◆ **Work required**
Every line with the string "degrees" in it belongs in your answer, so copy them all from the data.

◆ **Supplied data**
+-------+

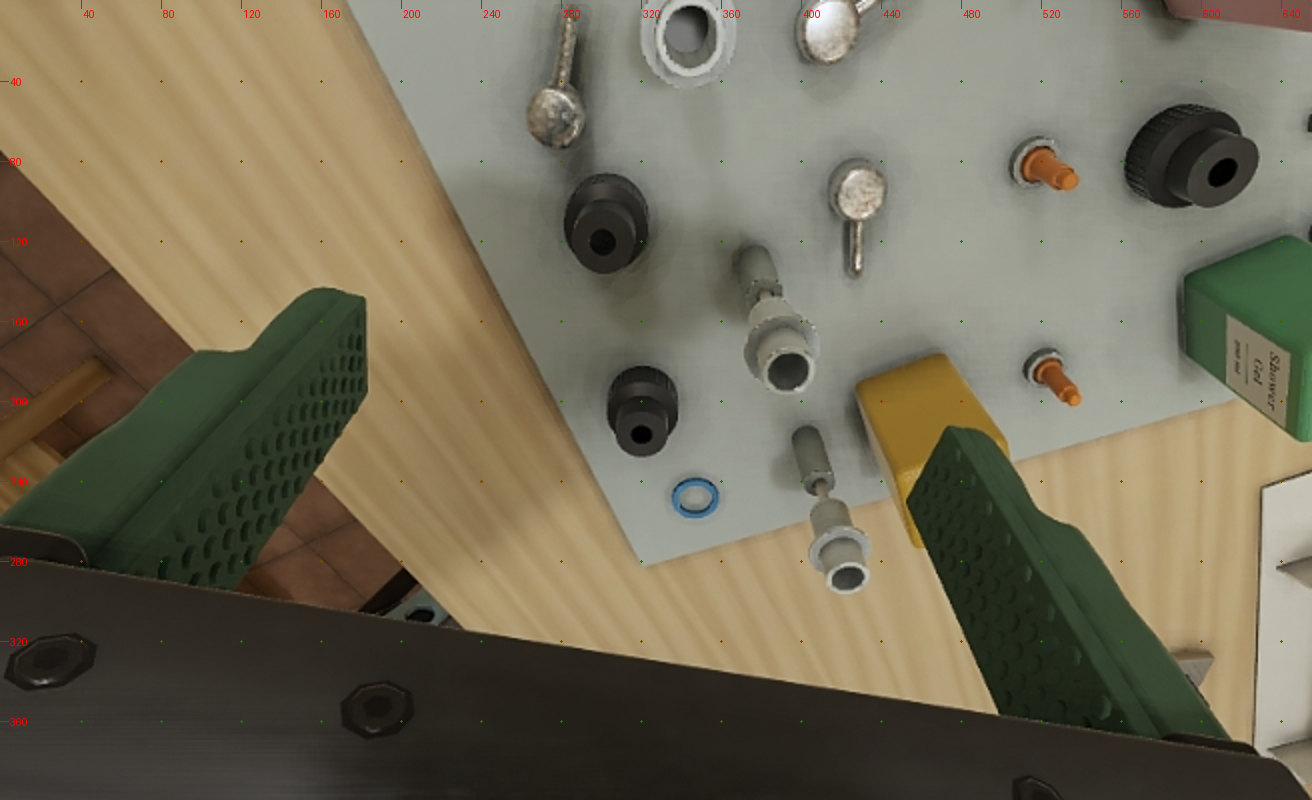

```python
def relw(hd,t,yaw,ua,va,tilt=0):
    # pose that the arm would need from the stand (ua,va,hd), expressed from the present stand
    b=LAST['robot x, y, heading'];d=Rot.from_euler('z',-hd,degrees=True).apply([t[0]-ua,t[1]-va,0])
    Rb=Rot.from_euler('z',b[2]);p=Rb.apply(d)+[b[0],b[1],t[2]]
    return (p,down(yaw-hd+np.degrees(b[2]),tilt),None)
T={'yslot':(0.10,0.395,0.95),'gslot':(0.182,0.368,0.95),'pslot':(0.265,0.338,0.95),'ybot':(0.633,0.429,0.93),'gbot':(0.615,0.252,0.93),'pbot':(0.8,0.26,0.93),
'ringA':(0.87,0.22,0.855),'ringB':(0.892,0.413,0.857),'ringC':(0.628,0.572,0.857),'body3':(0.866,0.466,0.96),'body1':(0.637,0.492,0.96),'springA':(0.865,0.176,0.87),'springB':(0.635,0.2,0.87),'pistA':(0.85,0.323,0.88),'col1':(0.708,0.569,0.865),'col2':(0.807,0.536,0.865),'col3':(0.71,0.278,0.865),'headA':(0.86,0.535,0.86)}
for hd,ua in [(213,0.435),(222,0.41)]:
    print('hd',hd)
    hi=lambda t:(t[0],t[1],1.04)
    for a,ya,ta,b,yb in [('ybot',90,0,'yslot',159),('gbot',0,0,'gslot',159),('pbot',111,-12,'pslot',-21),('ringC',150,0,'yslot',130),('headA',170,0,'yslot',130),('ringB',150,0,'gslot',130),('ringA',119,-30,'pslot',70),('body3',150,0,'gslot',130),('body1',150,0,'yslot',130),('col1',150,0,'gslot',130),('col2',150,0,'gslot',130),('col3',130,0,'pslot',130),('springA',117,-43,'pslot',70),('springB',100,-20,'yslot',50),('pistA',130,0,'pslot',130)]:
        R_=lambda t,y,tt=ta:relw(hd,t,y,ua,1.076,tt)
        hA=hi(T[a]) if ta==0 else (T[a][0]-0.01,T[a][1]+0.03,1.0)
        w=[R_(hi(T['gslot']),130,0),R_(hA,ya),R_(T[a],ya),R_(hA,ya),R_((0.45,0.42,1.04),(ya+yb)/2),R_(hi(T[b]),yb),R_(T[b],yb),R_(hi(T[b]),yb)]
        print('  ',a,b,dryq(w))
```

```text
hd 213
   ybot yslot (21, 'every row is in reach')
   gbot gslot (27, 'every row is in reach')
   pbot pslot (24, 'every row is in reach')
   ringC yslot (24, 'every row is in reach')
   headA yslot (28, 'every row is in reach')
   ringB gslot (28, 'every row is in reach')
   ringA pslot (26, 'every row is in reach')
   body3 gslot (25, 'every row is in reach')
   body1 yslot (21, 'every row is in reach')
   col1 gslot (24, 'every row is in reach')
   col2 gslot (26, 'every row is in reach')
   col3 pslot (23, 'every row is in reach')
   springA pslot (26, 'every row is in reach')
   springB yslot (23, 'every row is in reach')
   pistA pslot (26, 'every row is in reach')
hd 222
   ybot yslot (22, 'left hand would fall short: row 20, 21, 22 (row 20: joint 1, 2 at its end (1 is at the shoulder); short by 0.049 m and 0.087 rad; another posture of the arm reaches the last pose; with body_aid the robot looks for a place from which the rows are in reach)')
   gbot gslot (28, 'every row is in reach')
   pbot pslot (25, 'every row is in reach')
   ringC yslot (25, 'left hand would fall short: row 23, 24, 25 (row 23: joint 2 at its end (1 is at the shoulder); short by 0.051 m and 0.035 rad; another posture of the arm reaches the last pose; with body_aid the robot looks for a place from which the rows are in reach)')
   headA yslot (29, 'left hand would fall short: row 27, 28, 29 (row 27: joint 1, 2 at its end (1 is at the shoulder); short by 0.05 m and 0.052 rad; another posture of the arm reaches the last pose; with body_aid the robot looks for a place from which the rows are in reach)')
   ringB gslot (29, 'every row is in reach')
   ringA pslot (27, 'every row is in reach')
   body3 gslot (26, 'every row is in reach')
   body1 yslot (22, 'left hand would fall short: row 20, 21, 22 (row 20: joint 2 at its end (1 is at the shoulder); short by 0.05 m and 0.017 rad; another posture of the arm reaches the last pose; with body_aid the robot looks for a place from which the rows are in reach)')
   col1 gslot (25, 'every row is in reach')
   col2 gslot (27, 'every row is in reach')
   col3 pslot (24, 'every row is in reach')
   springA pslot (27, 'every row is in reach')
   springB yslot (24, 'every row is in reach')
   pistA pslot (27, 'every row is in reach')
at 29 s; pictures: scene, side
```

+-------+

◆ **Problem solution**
    b=LAST['robot x, y, heading'];d=Rot.from_euler('z',-hd,degrees=True).apply([t[0]-ua,t[1]-va,0])
    return (p,down(yaw-hd+np.degrees(b[2]),tilt),None)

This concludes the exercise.